Since the theoretical system presented in this book puts much emphasis on the spiritual dimension in human life, it seems appropriate to mention spirituality at this point. In traditional psychiatry, spiritual inclinations and interests have clear pathological connotations. Although not clearly spelled out, it is somehow implicit in the current psychiatric system of thought that mental health is associated with atheism, materialism, and the world view of mechanistic science. Thus, spiritual experiences, religious beliefs, and involvement in spiritual practices would generally support a psychopathological diagnosis.
I can illustrate this with a personal experience from the time when I arrived in the United States and began lecturing about my European LSD research. In 1967, I gave a presentation at the Psychiatric Department of Harvard University, describing the results achieved in a group of patients with severe psychiatric problems treated by LSD psychotherapy. During the discussion, one of the psychiatrists offered his interpretation of what I considered therapeutic successes. According to his opinion, the patients’ neurotic symptoms were actually replaced by psychotic phenomena. I had said that many of them showed major improvement after undergoing powerful death-rebirth experiences and states of cosmic unity. As a result, they became spiritual and showed a deep interest in ancient and Oriental philosophies. Some became open to the idea of reincarnation; others became involved in meditation, yoga, and other forms of spiritual practices. These manifestations were, according to him, clear indications of a psychotic process. Such a conclusion would be more difficult today than it was in the late sixties, in light of the current widespread interest in spiritual practice. However, this remains a good example of the general orientation of current psychiatric thinking.

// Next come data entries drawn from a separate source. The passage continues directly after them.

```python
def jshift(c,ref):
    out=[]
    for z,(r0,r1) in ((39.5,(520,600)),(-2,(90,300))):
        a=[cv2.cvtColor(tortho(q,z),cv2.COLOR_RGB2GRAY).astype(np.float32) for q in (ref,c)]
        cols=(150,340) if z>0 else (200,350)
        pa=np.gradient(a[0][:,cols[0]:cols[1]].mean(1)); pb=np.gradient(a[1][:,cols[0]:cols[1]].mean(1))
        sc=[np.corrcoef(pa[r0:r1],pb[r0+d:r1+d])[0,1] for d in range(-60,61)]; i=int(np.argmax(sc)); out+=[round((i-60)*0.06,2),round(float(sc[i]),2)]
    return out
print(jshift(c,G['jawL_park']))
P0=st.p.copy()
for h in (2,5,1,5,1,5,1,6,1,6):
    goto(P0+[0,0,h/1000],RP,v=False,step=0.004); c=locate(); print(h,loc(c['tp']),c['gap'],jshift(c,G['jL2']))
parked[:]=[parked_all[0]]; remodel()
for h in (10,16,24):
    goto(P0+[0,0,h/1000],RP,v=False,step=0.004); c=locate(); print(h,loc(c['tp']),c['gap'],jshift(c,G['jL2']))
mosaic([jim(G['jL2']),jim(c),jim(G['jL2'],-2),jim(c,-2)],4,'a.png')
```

The situation in Western psychiatry concerning the definition of mental health and disease, clinical diagnosis, general strategy of treatment, and evaluation of therapeutic results is rather confusing and leaves much to be desired. Sanity and healthy mental functioning are defined by the absence of psychopathology and there is no positive description of a normal human being. Such concepts as the active enjoyment of existence, the capacity to love, altruism, reverence for life, creativity, and self-actualization hardly ever enter psychiatric considerations. The currently available psychiatric techniques can hardly achieve even the therapeutic goal defined by Freud: “to change the excessive suffering of the neurotic into the normal misery of everyday life.” More ambitious results are inconceivable without introducing spirituality and the transpersonal perspective into the practice of psychiatry, psychology, and psychotherapy.